The anti-oligarchy tradition played a central role in American constitutional thought and argument from the beginning…We cannot keep our constitutional democracy, our “republican form of government,” they argued, unless we restrain oligarchy and build a middle class broad and wide-open enough to accommodate everyone.
It may be fair to argue that the founding fathers were against the creation of an oligarchy, having just thrown off the chains of aristocracy, but it’s facile fantasy to believe that this meant they favored some pseudo-socialist nation whose primary purpose was the redistribution of wealth.
Americans working in this tradition did not agree on how broadly to define “everyone,” nor on what redistributive and structural reforms to advocate. But they all seized hold of the tools the Constitution offers to check the work of a Supreme Court that too often sided with oligarchs: the corporate, landed and slaveholding elites.
It’s not wrong to argue that history reflects political choices made by presidents and Congress to push the envelope of what was constitutional against a Supreme Court slowed, if not stopped, change. Of course, that’s the nature of the Court, and law, to provide social stability so we don’t live in a constant state of legal flux that leaves us incapable of knowing what is and isn’t lawful.
So what do these progressive prawfs propose, beyond the obvious addition of new left justices and term limits?
Congress can delay jurisdiction, giving laws time to work — and become popular — before review is ripe. It can create politically unpalatable choices for the court through backup provisions that take effect if a law is struck down. None of these tactics will sit well with most Americans if they seem like nothing more than tit-for-tat politics.
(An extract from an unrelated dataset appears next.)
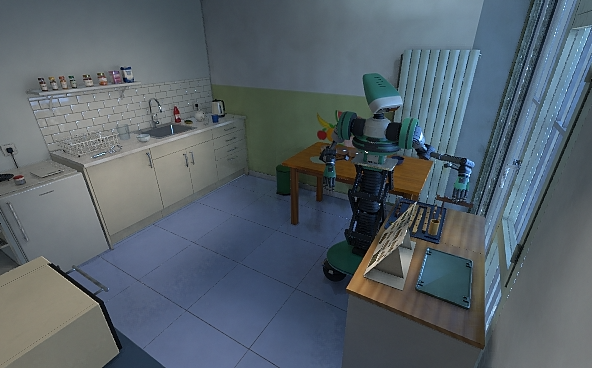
Progressives must also persuade a majority of Americans that the court is wrong about the Constitution — that it has the Constitution backward. The rights this court denies and the laws it strikes down are often ones the Constitution demands.
This is a very curious proposition, revealing two troubling and deeply progressive notions. First, they want to preclude challenges to woke laws to give them time to work, suggesting that they believe they will work, hope they will work, want them to work, but have no clue whether they’ll work. Should be leap off a cliff and hope that by flapping our arms really fast, we will fly?
The second is that if progressives laws are given time, they may “become popular.” In other words, at the time of enactment, they are unpopular, unwanted and undesired by the majority of Americans, but because progressives are smarter, righter and better than anyone else, they should be entitled to make their changes and, should they work, the groundlings will eventually come to like them. If you didn’t like the last oligarchy, give it some time and maybe you’ll like the new oligarchy better. All it takes is to marginalize the Supreme Court and let them decide what’s constitutional for themselves.